Есть писатели, легко и свободно придумывающие сюжеты своих сочинений. Гоголь к их числу не относился. Он был мучительно не изобретателен на сюжеты. С величайшим трудом давался ему сюжет каждого произведения. Ему нужен был всегда внешний толчок, чтобы окрылить свою фантазию. Современники рассказывают, с каким жадным интересом слушал Гоголь различные бытовые истории, анекдоты, подхваченные на улице, были и небылицы. Слушал профессионально, по-писательски, запоминая каждую характерную деталь. Проходили годы — и иная из этих случайно услышанных историй оживала в его произведении. Для Гоголя, вспоминал впоследствии П. В. Анненков, «ничего не пропадало даром».
Замыслом «Мертвых душ» Гоголь, как известно, был обязан Пушкину, давно убеждавшему его написать большое эпическое произведение. Об этом вспоминал Гоголь в своей «Авторской исповеди».
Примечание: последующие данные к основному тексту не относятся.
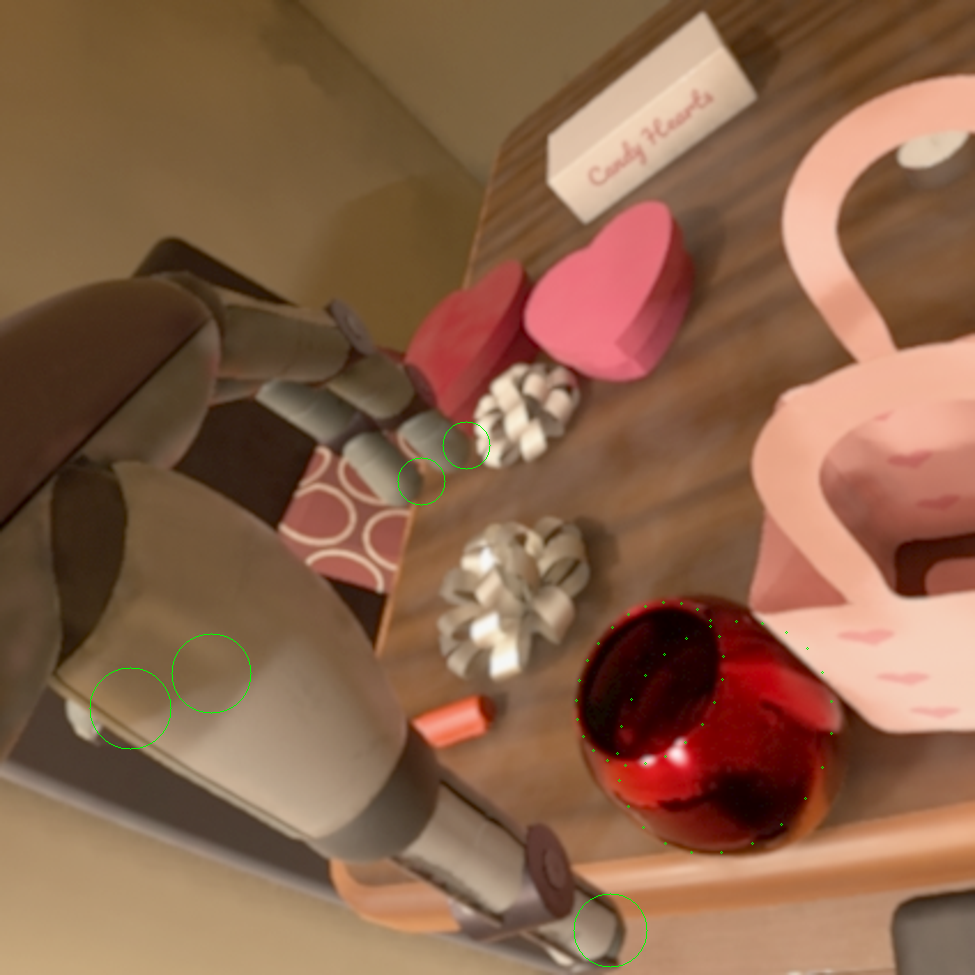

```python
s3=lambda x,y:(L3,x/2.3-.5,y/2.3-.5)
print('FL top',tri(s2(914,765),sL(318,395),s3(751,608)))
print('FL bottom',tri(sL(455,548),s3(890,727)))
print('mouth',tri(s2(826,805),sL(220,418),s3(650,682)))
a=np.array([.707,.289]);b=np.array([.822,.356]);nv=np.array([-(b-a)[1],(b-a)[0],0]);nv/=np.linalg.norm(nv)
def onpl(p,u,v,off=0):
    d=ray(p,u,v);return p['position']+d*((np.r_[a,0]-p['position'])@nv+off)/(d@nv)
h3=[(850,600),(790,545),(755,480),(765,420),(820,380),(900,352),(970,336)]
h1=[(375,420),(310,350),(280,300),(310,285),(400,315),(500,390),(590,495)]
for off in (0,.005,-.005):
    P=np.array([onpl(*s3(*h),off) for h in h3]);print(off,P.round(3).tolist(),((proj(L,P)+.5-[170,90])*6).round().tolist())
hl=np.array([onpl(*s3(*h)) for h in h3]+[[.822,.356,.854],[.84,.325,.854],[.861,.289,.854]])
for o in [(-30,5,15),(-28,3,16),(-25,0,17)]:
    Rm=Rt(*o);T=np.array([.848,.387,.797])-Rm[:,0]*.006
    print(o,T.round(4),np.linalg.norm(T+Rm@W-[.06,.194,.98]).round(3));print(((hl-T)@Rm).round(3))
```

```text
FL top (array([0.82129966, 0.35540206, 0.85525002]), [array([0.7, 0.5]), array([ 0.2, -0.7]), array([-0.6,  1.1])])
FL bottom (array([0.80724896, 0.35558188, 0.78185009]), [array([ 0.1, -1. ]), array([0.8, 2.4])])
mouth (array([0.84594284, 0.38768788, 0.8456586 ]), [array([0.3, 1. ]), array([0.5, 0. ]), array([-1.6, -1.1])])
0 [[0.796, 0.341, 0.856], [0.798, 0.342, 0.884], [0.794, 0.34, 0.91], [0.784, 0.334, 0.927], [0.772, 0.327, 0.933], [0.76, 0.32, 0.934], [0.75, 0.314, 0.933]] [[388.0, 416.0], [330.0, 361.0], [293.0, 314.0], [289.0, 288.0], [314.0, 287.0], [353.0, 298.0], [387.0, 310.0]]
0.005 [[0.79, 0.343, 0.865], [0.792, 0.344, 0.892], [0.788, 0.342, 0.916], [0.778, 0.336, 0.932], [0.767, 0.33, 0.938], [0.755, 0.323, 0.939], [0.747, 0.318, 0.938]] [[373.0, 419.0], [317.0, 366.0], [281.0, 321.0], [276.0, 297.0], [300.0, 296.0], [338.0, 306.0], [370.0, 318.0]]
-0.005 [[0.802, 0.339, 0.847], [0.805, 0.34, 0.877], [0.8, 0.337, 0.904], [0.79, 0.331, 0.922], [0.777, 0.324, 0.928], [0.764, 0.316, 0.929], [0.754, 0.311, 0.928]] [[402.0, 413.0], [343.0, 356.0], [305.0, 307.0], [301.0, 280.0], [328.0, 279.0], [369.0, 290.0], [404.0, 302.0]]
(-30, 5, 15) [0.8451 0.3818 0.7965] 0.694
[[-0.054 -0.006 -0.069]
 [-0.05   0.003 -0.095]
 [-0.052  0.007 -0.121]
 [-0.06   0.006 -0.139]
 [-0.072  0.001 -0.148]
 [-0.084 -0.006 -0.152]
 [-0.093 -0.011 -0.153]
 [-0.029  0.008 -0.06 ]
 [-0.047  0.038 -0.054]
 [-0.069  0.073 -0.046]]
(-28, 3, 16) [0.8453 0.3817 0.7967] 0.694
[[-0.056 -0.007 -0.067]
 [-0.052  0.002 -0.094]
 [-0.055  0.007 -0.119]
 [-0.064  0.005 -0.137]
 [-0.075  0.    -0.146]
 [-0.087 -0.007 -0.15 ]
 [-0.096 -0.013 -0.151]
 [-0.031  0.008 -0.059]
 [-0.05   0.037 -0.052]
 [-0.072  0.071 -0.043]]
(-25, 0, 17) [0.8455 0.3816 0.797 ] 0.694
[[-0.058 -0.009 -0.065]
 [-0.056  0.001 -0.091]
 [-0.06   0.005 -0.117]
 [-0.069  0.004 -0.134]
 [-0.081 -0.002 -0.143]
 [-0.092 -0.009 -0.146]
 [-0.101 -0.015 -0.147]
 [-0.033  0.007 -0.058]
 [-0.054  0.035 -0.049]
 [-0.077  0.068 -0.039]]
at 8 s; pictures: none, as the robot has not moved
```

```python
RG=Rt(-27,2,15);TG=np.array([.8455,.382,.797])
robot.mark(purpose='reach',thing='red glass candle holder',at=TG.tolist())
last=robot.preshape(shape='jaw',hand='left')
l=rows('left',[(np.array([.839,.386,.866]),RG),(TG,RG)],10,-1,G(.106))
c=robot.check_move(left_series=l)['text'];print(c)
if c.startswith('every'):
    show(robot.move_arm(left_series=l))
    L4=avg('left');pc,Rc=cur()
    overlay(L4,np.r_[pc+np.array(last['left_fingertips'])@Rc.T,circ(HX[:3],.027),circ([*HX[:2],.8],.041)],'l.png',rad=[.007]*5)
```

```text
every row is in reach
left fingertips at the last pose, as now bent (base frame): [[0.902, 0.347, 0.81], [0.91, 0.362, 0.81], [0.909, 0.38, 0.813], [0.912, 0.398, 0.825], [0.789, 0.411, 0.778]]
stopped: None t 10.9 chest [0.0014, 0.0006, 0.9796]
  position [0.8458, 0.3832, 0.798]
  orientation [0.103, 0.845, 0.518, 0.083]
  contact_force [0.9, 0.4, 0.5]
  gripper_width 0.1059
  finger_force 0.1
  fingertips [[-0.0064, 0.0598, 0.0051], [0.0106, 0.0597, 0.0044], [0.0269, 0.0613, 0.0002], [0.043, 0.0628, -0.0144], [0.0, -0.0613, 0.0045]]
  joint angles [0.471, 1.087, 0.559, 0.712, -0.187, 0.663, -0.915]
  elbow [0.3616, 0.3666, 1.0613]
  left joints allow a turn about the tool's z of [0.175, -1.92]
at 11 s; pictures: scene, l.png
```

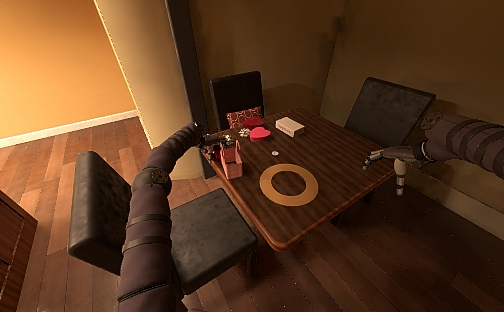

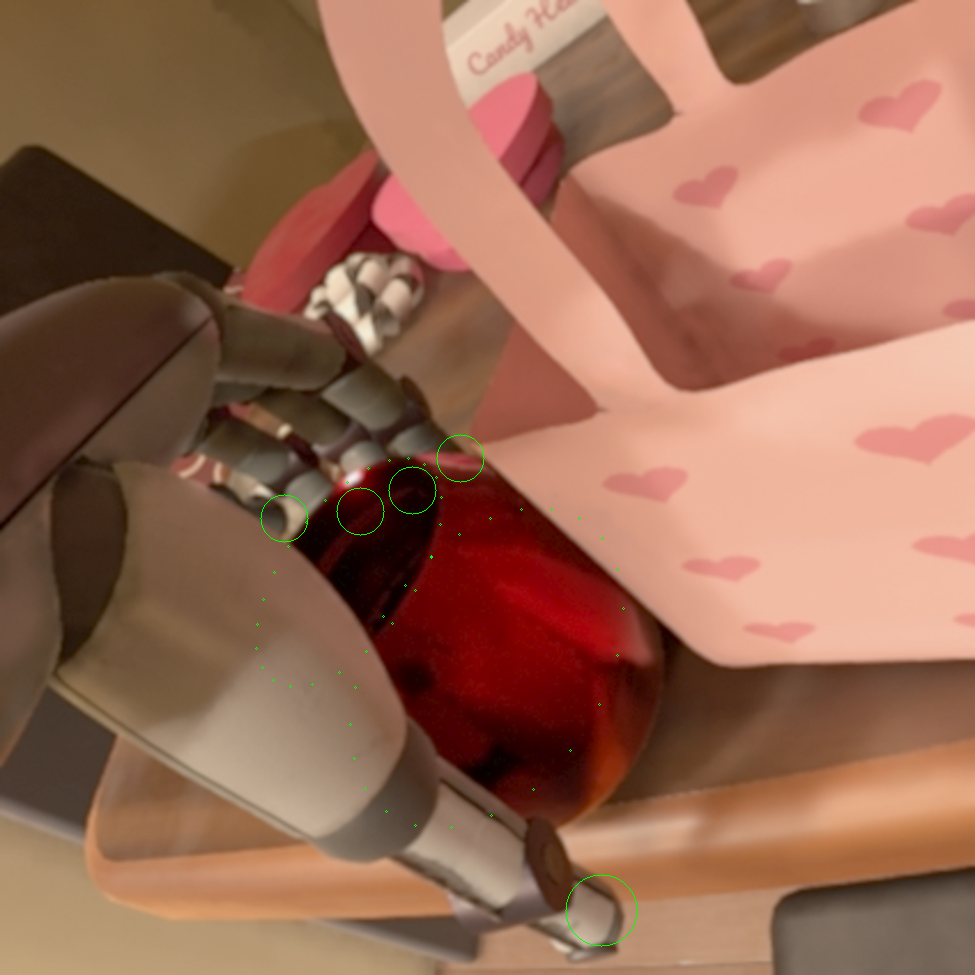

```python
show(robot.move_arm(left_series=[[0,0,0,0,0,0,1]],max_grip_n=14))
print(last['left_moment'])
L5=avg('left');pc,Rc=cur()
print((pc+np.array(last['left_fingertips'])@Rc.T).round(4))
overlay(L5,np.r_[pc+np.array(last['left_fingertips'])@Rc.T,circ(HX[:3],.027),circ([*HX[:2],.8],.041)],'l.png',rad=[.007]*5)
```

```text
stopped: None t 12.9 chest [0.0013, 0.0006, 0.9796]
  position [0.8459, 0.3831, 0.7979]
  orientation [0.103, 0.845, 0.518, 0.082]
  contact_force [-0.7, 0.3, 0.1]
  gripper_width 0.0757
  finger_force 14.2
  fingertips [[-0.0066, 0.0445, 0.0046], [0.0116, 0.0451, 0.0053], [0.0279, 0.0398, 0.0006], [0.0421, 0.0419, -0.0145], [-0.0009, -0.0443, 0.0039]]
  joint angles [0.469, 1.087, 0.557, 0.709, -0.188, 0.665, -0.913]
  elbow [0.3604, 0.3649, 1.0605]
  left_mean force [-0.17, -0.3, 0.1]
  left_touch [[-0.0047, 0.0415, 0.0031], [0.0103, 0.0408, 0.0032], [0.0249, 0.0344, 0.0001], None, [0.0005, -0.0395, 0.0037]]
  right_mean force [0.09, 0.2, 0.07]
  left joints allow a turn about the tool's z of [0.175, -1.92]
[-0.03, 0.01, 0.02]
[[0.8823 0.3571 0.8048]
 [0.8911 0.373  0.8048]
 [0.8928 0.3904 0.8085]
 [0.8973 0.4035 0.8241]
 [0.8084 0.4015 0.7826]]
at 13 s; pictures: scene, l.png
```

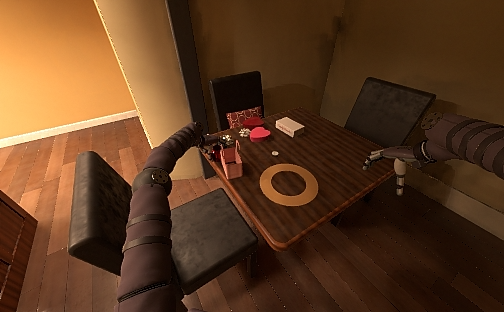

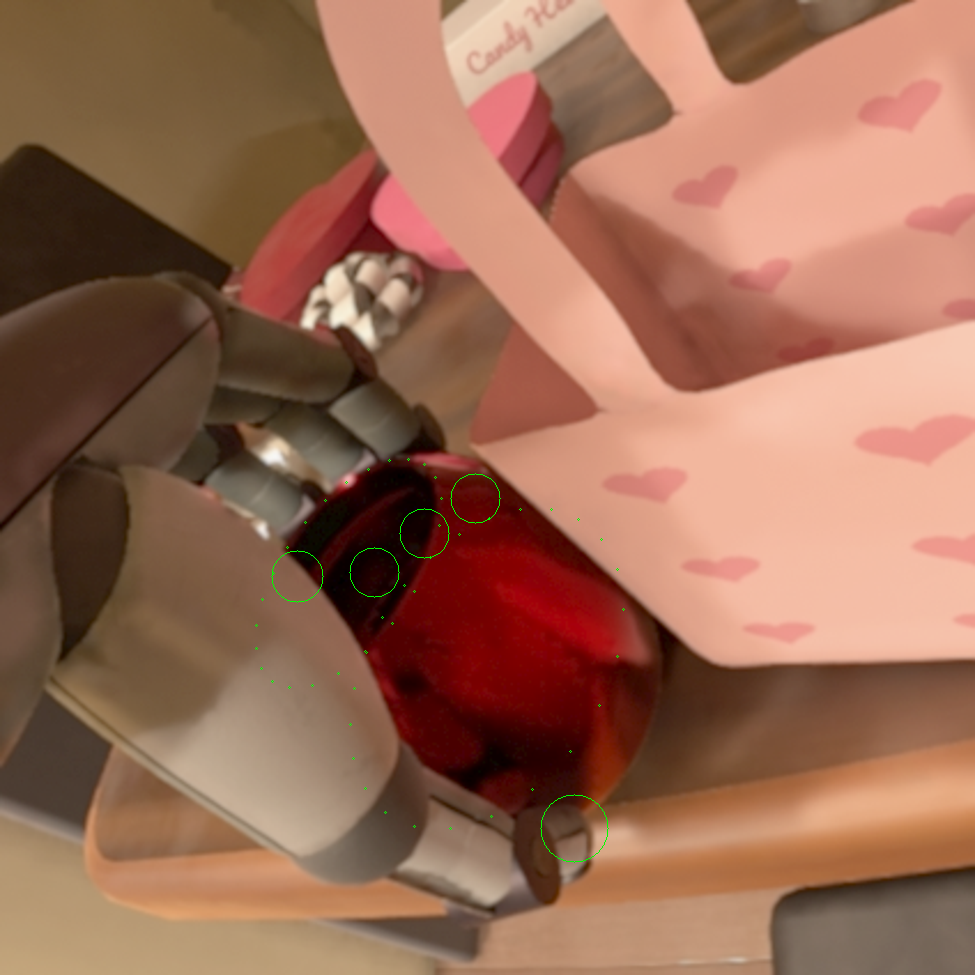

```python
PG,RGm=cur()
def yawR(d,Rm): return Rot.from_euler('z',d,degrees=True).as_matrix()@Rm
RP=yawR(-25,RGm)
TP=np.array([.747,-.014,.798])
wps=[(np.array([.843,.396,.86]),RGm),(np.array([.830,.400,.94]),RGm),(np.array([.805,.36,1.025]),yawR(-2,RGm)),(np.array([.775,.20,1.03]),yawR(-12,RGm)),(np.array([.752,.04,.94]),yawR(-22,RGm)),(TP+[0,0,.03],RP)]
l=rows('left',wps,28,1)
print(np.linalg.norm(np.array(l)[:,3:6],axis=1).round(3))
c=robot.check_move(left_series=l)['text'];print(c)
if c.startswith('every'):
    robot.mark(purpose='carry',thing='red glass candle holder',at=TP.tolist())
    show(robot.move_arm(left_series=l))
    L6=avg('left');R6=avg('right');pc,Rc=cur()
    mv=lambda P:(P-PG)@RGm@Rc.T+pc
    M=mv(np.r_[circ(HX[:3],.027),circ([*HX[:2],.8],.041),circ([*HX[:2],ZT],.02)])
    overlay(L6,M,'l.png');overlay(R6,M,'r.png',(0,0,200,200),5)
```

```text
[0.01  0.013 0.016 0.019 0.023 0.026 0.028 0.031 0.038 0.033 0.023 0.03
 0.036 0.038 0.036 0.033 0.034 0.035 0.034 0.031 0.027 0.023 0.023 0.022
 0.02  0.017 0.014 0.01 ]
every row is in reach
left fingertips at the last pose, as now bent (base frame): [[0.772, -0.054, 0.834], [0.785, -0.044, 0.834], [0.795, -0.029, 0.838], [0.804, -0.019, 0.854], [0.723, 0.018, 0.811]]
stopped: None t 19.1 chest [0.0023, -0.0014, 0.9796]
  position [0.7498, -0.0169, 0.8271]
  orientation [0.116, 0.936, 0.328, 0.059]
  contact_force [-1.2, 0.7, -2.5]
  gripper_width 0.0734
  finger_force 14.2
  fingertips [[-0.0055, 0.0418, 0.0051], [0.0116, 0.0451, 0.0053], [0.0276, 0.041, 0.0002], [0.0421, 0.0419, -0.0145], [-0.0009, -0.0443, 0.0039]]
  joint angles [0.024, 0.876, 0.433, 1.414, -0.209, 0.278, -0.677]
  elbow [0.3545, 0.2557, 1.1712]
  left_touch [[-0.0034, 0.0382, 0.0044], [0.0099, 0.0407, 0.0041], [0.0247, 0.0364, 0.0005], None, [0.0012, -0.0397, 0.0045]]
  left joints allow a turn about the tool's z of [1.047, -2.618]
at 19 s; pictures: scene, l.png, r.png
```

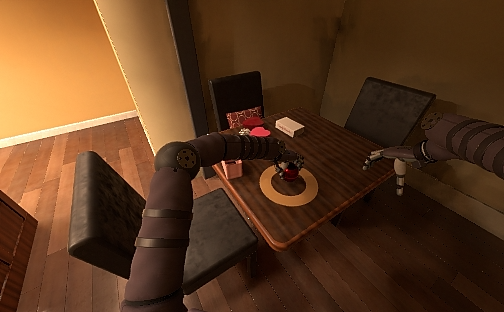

Пушкин рассказал Гоголю историю похождений некоего авантюриста, скупавшего у помещиков умерших крестьян, с тем чтобы заложить их как живых в опекунском совете и получить под них изрядную ссуду. История эта могла показаться Гоголю не более диковинной, чем та, о которой он рассказал в только что законченной повести «Нос».
Но из каких источников извлек ее Пушкин? Вопрос этот давно занимает исследователей.
История мошеннических проделок с мертвыми душами могла стать известна Пушкину во время его кишиневской ссылки. В начале XIX века сюда, на юг России, в Бессарабию, из разных концов страны бежали десятки тысяч крестьян, спасаясь от уплаты недоимок и различных поборов. Местные власти чинили препятствия расселению этих крестьян, преследовали их. 7 июня 1820 года был опубликован царский указ, в котором отмечалось, что в Бессарабию из центра России и Украины бегут крестьяне «в значительном количестве». В Кишиневе действовала специально учрежденная комиссия, занимавшаяся выявлением беглых крепостных крестьян. Полиции предписывалось удовлетворять ее требования «без малейшего замедления».[169] Но все меры оказывались напрасными. Спасаясь от преследователей, беглые крестьяне часто принимали имена умерших крепостных. Автор известных мемуаров полковник И. П. Липранди рассказывает, что во время пребывания Пушкина в кишиневской ссылке по Бессарабии разнеслась молва, будто город Бендеры бессмертен, а население этого города называли «бессмертным обществом». В течение многих лет там не было зарегистрировано ни единого смертного случая. Это, в конце концов, возбудило подозрение у властей. Началось расследование. Оказалось, что в Бендерах было принято за правило: умерших «из общества не исключать», а их имена отдавать прибывшим сюда беглым крестьянам.[170] Пушкин не раз бывал в Бендерах, и его, по свидетельству того же Липранди, очень занимала эта история. Впоследствии, уже находясь в Одессе, Пушкин при каждой встрече с Липранди непременно спрашивал у него: «Нет ли чего новенького в Бендерах?»